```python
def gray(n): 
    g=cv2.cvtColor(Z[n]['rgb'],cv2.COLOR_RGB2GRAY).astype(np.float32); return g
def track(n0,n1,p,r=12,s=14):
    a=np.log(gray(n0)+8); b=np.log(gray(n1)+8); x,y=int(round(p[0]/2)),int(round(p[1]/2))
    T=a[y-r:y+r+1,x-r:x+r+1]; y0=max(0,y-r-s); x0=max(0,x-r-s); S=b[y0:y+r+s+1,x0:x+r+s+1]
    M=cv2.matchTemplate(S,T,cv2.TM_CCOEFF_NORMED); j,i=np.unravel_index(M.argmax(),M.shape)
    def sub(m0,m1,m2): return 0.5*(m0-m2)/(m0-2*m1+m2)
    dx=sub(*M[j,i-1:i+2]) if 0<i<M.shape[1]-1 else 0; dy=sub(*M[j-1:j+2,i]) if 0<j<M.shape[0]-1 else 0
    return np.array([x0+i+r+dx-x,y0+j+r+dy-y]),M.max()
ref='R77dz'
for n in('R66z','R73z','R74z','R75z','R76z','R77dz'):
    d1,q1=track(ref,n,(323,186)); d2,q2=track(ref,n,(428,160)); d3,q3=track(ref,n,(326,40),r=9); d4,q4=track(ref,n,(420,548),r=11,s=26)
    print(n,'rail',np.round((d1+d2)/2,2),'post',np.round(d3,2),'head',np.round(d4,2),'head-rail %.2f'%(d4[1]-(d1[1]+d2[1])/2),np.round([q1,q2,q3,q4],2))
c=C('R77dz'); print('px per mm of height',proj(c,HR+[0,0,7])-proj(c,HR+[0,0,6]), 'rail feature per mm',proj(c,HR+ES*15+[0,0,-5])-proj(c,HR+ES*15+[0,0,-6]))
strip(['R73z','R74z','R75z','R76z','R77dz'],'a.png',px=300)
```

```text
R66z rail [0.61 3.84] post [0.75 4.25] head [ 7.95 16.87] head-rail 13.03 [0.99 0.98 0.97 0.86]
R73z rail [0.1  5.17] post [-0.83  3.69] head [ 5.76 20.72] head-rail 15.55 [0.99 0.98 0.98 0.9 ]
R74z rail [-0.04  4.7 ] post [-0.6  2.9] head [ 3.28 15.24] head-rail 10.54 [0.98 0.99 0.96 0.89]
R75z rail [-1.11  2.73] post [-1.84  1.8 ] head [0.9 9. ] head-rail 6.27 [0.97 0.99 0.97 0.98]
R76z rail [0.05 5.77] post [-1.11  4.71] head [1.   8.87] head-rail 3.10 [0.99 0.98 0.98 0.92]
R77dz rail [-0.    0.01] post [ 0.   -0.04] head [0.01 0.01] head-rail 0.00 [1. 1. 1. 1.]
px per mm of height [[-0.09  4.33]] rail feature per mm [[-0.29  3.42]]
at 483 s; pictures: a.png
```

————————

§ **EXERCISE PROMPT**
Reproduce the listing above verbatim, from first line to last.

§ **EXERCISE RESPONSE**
```python
def gray(n): 
    g=cv2.cvtColor(Z[n]['rgb'],cv2.COLOR_RGB2GRAY).astype(np.float32); return g
def track(n0,n1,p,r=12,s=14):
    a=np.log(gray(n0)+8); b=np.log(gray(n1)+8); x,y=int(round(p[0]/2)),int(round(p[1]/2))
    T=a[y-r:y+r+1,x-r:x+r+1]; y0=max(0,y-r-s); x0=max(0,x-r-s); S=b[y0:y+r+s+1,x0:x+r+s+1]
    M=cv2.matchTemplate(S,T,cv2.TM_CCOEFF_NORMED); j,i=np.unravel_index(M.argmax(),M.shape)
    def sub(m0,m1,m2): return 0.5*(m0-m2)/(m0-2*m1+m2)
    dx=sub(*M[j,i-1:i+2]) if 0<i<M.shape[1]-1 else 0; dy=sub(*M[j-1:j+2,i]) if 0<j<M.shape[0]-1 else 0
    return np.array([x0+i+r+dx-x,y0+j+r+dy-y]),M.max()
ref='R77dz'
for n in('R66z','R73z','R74z','R75z','R76z','R77dz'):
    d1,q1=track(ref,n,(323,186)); d2,q2=track(ref,n,(428,160)); d3,q3=track(ref,n,(326,40),r=9); d4,q4=track(ref,n,(420,548),r=11,s=26)
    print(n,'rail',np.round((d1+d2)/2,2),'post',np.round(d3,2),'head',np.round(d4,2),'head-rail %.2f'%(d4[1]-(d1[1]+d2[1])/2),np.round([q1,q2,q3,q4],2))
c=C('R77dz'); print('px per mm of height',proj(c,HR+[0,0,7])-proj(c,HR+[0,0,6]), 'rail feature per mm',proj(c,HR+ES*15+[0,0,-5])-proj(c,HR+ES*15+[0,0,-6]))
strip(['R73z','R74z','R75z','R76z','R77dz'],'a.png',px=300)
```

```text
R66z rail [0.61 3.84] post [0.75 4.25] head [ 7.95 16.87] head-rail 13.03 [0.99 0.98 0.97 0.86]
R73z rail [0.1  5.17] post [-0.83  3.69] head [ 5.76 20.72] head-rail 15.55 [0.99 0.98 0.98 0.9 ]
R74z rail [-0.04  4.7 ] post [-0.6  2.9] head [ 3.28 15.24] head-rail 10.54 [0.98 0.99 0.96 0.89]
R75z rail [-1.11  2.73] post [-1.84  1.8 ] head [0.9 9. ] head-rail 6.27 [0.97 0.99 0.97 0.98]
R76z rail [0.05 5.77] post [-1.11  4.71] head [1.   8.87] head-rail 3.10 [0.99 0.98 0.98 0.92]
R77dz rail [-0.    0.01] post [ 0.   -0.04] head [0.01 0.01] head-rail 0.00 [1. 1. 1. 1.]
px per mm of height [[-0.09  4.33]] rail feature per mm [[-0.29  3.42]]
at 483 s; pictures: a.png
```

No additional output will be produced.